The salt-dome location map (plate 1) was compiled from eight recently published sources: Anderson and others, 1973; New Orleans and Lafayette Geological Societies, 1973; Halbouty, 1979; Martin, 1980; Louisiana Geological Survey, 198la and 1981b; U.S. Department of the Interior, 1983; and Jackson and Seni, 1984. Four of these references display both size and location of the salt domes by giving their outlines at various depths: New Orleans and Lafayette Geological Societies (1973) at 10,000 feet; Martin (1980) from 5,000 to 8,500 feet (the depth range representative of one second of two-way travel time on a seismic survey, where the depth depends on the nature of the sediment overlying the dome); U.S. Department of the Interior (1983) at an unspecified depth; and Jackson and Seni (1984) at 10,000 feet. Four sources aided in locating the salt domes although they did not show their shape. Anderson and others (1973) shows only dome locations. The other three sources (Halbouty, 1979; and Louisiana Geological Survey, 198la and 1981b) show the location of salt domes not related to hydrocarbon production and the location and size of oil and gas fields that have a spatial association with possible salt domes.
Halbouty (1979) lists only those fields where the presence of salt has been confirmed by drilling. Oil and gas fields displayed on the Louisiana Geological Survey (198la and 1981b) references were used only to augment the other six sources. Fields located above and around the perimeter of structures that were presumed domes adds validity to the other sources. The importance of maintaining consistency between references while plotting dome locations on plate 1 required that the salt domes be split into two groups, offshore and onshore domes. Offshore domes were located by aligning latitude and longitude lines because the references disagree on the exact location of offshore area boundaries.
The offshore area boundaries for this map were taken from the U.S. Department of the Interior (1983). Onshore domes were located by aligning county and parish boundaries because all sources did not have latitude and longitude lines, and those that did have lines did not agree on their exact location in reference to county and parish boundaries. Although map projections and scales varied among and within reference maps, a good fit was achieved through repeated registration across the map and the use of a variable-scale copying machine. The locations of salt domes that penetrate the base of individual layers (aquifers and permeable zones) are posted at the approximate center of the dome structure in figures 2-11.

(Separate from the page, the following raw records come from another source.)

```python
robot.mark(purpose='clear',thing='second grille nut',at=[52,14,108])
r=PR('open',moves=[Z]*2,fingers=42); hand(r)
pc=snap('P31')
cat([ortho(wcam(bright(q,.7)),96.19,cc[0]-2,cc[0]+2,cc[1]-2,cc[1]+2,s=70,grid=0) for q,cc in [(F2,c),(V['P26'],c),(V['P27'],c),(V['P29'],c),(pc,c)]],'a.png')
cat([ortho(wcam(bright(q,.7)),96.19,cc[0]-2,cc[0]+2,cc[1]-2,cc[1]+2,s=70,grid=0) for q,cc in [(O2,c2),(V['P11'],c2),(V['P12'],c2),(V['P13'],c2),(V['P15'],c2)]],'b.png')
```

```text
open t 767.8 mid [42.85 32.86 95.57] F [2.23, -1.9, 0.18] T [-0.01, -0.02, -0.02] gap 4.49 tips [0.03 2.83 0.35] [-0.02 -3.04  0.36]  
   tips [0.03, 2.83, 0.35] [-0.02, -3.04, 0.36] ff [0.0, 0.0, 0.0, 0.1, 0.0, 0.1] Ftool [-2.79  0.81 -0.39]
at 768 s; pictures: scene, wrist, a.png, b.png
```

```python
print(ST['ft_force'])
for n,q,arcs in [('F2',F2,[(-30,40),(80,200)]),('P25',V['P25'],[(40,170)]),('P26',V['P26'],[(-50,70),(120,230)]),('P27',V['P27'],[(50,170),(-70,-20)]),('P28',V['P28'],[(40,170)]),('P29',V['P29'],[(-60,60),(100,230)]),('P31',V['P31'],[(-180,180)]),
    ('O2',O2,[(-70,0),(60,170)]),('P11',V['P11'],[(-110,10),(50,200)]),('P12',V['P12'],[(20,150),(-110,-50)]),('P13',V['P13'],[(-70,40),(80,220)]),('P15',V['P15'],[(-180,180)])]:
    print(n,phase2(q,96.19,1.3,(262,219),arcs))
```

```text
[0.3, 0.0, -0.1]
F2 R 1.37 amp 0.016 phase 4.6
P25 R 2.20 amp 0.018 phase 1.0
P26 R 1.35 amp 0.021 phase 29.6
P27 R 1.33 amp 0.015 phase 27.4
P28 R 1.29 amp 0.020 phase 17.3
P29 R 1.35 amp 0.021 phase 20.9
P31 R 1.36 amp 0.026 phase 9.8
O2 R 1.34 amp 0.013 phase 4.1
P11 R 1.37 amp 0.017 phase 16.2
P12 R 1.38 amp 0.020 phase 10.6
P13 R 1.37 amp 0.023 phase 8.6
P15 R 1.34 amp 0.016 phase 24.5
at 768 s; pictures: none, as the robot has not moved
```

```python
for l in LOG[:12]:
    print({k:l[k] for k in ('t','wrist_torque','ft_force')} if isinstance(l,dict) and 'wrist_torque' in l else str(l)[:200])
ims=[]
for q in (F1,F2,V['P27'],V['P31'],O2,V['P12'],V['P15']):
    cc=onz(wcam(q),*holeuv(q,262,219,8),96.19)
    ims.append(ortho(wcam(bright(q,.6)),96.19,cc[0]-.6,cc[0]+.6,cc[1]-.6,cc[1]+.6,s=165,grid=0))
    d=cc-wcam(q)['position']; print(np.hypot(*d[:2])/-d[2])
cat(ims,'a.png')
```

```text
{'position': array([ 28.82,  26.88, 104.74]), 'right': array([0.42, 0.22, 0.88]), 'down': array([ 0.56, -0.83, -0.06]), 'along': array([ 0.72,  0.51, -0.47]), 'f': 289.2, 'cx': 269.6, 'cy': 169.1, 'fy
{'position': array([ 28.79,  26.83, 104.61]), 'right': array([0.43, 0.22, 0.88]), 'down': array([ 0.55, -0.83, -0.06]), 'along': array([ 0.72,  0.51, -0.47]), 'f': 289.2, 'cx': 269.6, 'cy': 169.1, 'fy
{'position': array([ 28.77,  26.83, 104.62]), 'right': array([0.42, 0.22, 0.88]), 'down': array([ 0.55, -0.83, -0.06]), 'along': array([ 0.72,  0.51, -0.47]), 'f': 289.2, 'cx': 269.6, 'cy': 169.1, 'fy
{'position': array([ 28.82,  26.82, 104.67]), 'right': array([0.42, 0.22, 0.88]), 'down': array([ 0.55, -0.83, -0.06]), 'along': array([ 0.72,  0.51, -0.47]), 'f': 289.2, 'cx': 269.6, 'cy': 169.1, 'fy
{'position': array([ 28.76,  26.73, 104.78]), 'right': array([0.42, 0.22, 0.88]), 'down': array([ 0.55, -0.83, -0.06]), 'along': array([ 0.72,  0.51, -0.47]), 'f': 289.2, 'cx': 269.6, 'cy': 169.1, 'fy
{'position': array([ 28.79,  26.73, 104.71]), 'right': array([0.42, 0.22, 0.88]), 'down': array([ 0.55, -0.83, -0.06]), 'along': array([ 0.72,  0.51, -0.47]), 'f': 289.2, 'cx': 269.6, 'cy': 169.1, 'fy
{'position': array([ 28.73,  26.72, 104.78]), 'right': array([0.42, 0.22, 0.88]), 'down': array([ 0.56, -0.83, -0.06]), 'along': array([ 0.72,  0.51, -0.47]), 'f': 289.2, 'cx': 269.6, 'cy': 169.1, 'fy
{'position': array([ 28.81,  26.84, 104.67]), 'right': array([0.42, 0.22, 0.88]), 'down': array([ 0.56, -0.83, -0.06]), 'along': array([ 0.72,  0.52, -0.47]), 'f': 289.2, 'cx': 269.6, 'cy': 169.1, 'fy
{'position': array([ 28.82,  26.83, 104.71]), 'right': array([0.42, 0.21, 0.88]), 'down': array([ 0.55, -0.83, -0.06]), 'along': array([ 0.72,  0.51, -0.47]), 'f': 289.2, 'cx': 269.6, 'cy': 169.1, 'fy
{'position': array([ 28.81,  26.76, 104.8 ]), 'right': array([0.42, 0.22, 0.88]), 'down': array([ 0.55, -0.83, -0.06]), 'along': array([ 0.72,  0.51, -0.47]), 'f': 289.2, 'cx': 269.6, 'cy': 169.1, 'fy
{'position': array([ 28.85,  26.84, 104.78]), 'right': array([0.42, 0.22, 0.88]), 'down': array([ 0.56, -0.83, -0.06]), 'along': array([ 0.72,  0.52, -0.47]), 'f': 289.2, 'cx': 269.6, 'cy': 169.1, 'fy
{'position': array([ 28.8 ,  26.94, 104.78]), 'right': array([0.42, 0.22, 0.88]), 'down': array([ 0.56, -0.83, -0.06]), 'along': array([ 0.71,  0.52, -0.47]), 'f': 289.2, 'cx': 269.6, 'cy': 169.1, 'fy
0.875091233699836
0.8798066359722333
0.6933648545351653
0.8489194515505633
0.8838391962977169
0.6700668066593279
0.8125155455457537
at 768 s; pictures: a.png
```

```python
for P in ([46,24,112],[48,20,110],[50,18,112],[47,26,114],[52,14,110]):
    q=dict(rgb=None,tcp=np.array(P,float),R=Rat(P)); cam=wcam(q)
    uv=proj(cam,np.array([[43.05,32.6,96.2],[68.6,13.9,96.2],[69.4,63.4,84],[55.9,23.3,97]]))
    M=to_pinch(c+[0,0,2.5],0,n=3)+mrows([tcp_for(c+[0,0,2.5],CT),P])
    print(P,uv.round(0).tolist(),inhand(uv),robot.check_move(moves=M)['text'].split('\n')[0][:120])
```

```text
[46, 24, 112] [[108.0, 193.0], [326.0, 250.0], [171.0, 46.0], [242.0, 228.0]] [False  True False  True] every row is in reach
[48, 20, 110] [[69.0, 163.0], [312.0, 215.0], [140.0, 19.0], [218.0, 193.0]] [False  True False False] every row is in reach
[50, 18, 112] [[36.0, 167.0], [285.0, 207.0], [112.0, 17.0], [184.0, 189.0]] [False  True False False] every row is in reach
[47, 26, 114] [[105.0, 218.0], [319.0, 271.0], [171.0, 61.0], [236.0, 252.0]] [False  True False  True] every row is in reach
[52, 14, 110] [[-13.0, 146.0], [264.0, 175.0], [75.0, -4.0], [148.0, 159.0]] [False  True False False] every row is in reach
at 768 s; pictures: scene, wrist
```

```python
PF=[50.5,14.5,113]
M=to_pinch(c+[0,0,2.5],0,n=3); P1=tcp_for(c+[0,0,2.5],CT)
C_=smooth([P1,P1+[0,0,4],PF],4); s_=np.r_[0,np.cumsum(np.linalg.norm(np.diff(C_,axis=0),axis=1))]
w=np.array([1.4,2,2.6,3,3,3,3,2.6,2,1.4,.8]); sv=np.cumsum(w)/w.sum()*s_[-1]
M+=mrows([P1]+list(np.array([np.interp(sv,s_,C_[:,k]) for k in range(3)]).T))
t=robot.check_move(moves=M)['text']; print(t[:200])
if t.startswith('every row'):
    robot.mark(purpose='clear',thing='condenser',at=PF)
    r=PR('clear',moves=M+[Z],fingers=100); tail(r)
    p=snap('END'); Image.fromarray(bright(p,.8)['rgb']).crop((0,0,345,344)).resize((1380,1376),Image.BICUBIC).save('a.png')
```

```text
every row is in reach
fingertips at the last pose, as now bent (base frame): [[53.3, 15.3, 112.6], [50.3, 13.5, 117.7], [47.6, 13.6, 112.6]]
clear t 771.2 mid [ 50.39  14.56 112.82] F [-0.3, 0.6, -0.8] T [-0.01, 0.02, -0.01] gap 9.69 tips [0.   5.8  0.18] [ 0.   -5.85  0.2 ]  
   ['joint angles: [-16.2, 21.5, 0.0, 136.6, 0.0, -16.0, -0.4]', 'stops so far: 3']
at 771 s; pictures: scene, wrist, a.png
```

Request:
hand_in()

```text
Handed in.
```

The number of salt domes that penetrate the base of each layer ranges from a high of 154 for layer 9 (lower Pliocene-upper Miocene deposits) to a low of 29 for layer 6, the upper Claiborne aquifer (fig. 12). Younger layers generally extend farther downdip (gulfward), which explains how a younger layer can be penetrated by more domes than an older layer. The distribution of salt domes among the salt-dome basins is quite variable (fig. 13). The percentage of domes within each basin with known depths and penetrating into the gulf coast aquifers (above the top of the Midway confining unit) also varies widely. About 44 percent of the domes have unknown depth and 44 percent penetrate the top of the Midway confining unit, whereas only in 12 percent of the domes is the top of salt deeper than the top of the Midway. The Midway confining unit was chosen to differentiate depths because it is an areally extensive, massive marine clay. Above it are the gulf coast aquifers (Grubb, 1984) and below it are Cretaceous sediments. The depths of most of the offshore salt domes are unknown (fig. 13).